Friday, 23 January 2015
Adair Turner criticises labour market flexibility.
I normally agree with Turner, but not with this article of his entitled “Have we become too flexible?”
His basic point (set out essentially in his final four paragraphs) is that labor market flexibility depresses wages, and lower wages is the last thing we need right now, what with inadequate aggregate demand. OK, let’s think about this.
First, let’s assume that when the labor market becomes more flexible, it also becomes more efficient: that is, output per head rises. Obviously there are possible circumstances where the latter does not obtain: for example if the rules governing the labour market were changed to those that govern a slave labor market – i.e. employers could order employees to do absolutely anything on pain of being flogged – then that would improve flexibility. However, a slave labor market would doubtless not bring all round benefits and probably wouldn’t raise output per head.
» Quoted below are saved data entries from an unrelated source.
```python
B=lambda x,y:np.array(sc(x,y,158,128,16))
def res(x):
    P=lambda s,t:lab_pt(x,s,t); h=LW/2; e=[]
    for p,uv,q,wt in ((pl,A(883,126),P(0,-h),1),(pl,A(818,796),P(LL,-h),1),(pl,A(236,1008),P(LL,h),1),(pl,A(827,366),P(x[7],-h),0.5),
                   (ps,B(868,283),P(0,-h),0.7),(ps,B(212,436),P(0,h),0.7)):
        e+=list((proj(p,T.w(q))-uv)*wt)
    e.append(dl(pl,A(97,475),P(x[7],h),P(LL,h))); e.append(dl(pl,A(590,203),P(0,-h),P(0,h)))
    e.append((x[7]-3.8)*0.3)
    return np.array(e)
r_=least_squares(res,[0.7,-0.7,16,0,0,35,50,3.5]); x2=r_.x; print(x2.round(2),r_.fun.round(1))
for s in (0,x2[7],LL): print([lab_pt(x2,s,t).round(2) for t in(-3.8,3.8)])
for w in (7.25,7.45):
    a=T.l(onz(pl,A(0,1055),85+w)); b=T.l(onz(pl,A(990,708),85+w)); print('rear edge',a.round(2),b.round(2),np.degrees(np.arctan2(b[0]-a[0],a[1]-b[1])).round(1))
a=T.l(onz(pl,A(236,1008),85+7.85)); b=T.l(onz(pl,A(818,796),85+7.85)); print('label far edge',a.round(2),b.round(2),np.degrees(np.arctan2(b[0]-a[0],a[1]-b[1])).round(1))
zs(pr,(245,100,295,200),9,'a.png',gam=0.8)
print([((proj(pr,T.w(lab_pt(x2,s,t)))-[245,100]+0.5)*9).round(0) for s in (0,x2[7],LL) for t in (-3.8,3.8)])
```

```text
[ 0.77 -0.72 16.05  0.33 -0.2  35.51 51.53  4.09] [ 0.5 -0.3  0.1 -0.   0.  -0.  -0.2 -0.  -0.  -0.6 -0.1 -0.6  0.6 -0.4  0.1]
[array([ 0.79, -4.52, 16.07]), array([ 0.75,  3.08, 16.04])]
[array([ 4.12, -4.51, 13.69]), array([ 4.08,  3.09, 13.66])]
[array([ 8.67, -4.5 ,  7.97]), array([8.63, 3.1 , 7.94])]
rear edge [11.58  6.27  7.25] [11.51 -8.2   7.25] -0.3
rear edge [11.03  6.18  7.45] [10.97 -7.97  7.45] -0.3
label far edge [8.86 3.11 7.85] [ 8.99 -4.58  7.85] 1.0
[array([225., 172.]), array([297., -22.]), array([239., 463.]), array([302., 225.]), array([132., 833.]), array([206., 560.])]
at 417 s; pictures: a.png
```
Now the INITIAL EFFECT of improved flexibility can easily be that employers pay less to employees for a given type of work. E.g. trade unions have often tried to insist that particular types of work be carried out only by fully qualified employees – union members to boot and at the union wage. And if employers can scrub that union imposed rule and employ unskilled employees instead, then the wage paid for the type of work concerned will fall. And it’s doubtless that point that induces Turner to think that more flexibility equals falling wages.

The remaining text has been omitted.